Par Bouzid Chalabi
Cette année, la flambée des prix de la volaille est précoce. Alors que le Ramadhan n’est pas encore là, période propice aux abus, les tarifs affichés sur les étals connaissent, ces derniers jours, une hausse vertigineuse. De nombreux consommateurs ont ainsi lancé un appel au boycott de la viande blanche à travers les réseaux sociaux en signe de protestation.
Il faut dire que cette hausse vertigineuse des prix de la volaille actuellement a eu l’effet d’un choc. Le kilogramme du poulet vidé est passé de 300 à 400 DA, voire jusqu’à 450 DA dans certaines wilayas. Le blanc de poulet a atteint le chiffre astronomique de 700 DA le kilogramme dans les marchés populaires, une tendance qui s’est d’abord manifestée sur la viande rouge et la sardine, poisson du pauvre, devenue inaccessible même pour les moyennes bourses.
Pour rappel, l’Institut des techniques d’élevage (ITELV) avait prévu un taux de hausse des prix de l’ordre de 20 à 25% en mars 2021. Dans son rapport trimestriel, rendu public en janvier dernier, il avait prévu une hausse du prix de la viande blanche pour la fin du premier trimestre avec pour cause essentielle une baisse de l’offre du poulet vif sur les marchés entre février et mars 2021.
Toujours dans le cadre de ses prévisions, l’ITELV avait indiqué que le marché de la volaille allait enregistrer durant la période susmentionnée une hausse de l’ordre de 20 à 25 %, voire 30 %, au niveau de certaines régions du pays par rapport au mois de décembre 2020. Une tendance à la hausse générée «par une baisse des mises en place des bandes de poulets suite à la cherté de l’aliment spécifique à l’élevage avicole», entraînant une «baisse de la production et, par voie de conséquence, une légère hausse des prix dans les différents circuits de la production/commercialisation». La réalité, aujourd’hui, est que les niveaux de hausse prévus ont été largement dépassés.

Les explications du président de la filière avicole
Le président de la filière avicole, Moumène Kalli, justifie l’augmentation des prix de la volaille par «l’augmentation des prix des aliments sur les marchés internationaux touchés par la pandémie de la Covid-19. Les prix du maïs et du tourteau de soja, qui représentent 80 % de la composition de l’aliment pour la volaille, ont augmenté de manière significative en moins de six mois». Il ne s’agit pas d’une flambée des prix, mais simplement d’un ajustement du prix du poulet car le coût de revient à l’élevage a sensiblement augmenté», nuance-t-il, que le consommateur ne comprendra certainement pas. «La flambée des prix sur le marché local, qualifiée par certains de spectaculaire, est la conséquence directe de la crise qui avait frappé, au début de l’année, les marchés internationaux des aliments du bétail», renchérit-il. «Il y a six mois, le maïs était vendu entre 2 300 et 2 600 DA le quintal. Aujourd’hui, il avoisine 7 000 DA le quintal, soit le double de son prix. Idem pour le soja qui faisait 4 500 à 4 700 DA le quintal. Ainsi son prix a pratiquement triplé et oscille entre 11 000 et 12 000 DA le quintal», souligne-t-il. En somme, pour Moumène Kalli, «le marché de la volaille en Algérie subit les répercussions de la crise sanitaire liée à la propagation de la Covid-19».

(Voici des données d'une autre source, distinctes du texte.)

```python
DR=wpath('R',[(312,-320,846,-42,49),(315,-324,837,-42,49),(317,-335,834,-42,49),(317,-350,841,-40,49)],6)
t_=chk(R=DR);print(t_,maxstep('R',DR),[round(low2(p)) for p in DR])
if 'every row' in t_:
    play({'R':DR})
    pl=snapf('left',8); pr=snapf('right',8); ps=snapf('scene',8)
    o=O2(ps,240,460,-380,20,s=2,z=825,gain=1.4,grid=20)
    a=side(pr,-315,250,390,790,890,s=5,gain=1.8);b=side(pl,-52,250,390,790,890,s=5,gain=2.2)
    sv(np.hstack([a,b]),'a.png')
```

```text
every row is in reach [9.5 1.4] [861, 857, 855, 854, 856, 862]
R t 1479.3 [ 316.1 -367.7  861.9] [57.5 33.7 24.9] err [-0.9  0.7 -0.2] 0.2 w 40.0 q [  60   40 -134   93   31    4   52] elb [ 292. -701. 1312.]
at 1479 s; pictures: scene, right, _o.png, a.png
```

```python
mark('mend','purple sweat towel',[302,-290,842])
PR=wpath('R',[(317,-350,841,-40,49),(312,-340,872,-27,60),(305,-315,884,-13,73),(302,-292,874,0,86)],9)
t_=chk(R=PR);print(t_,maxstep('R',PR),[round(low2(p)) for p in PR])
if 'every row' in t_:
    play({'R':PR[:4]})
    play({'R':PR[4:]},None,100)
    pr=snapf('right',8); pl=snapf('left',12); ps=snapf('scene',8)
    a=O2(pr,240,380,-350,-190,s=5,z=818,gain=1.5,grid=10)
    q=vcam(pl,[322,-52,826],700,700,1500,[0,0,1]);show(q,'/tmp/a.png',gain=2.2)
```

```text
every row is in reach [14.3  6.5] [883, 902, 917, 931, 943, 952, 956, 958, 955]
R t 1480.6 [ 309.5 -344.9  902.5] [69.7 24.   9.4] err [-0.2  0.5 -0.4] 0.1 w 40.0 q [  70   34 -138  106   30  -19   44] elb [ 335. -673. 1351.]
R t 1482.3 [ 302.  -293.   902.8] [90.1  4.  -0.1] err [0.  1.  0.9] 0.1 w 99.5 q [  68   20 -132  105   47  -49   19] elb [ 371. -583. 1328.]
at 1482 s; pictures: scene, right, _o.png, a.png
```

Vers une prochaine stabilisation des prix
Pour sa part, Mohamed Kharroubi, Directeur général de l’Office national interprofessionnel des légumes et des viandes (Onilev) a rassuré que «le prix de la volaille au consommateur devrait se stabiliser dans les prochains jours, autour de 320 dinars le kilogramme». Mohamed Kharroubi ajoute dans son argumentaire : «Le ministère de l’Agriculture est en train de gérer cette période de hausse des prix car il faut de 45 à 50 jours pour la production de poulet. Quand bien même les prix vont se stabiliser d’ici une dizaine de jours, ils ne reviendront pas au niveau des 200 DA le kilogramme, comme constaté en 2020», a-t-il cependant prévenu dans une déclaration à la radio.

L’appel au boycott salué
Les associations de protection des consommateurs, elles, disent entendre les explications de l’augmentation importante des prix, mais affirment soutenir l’appel au boycott lancé sur les réseaux sociaux. L’Apoce et la FAD «encouragent» l’initiative. «Devant l’incapacité des pouvoirs publics à réguler le marché, le boycott devient tout à fait indiqué pour tenter de contrecarrer la surenchère excessive sur la volaille», lâche Mustapha Zebdi, président de l’Apoce. «Les consommateurs se sentent excédés par l’envolée du prix et par la dégradation du pouvoir d’achat qui n’a pas cessé d’être laminé, touchant jusqu’aux produits de large consommation.»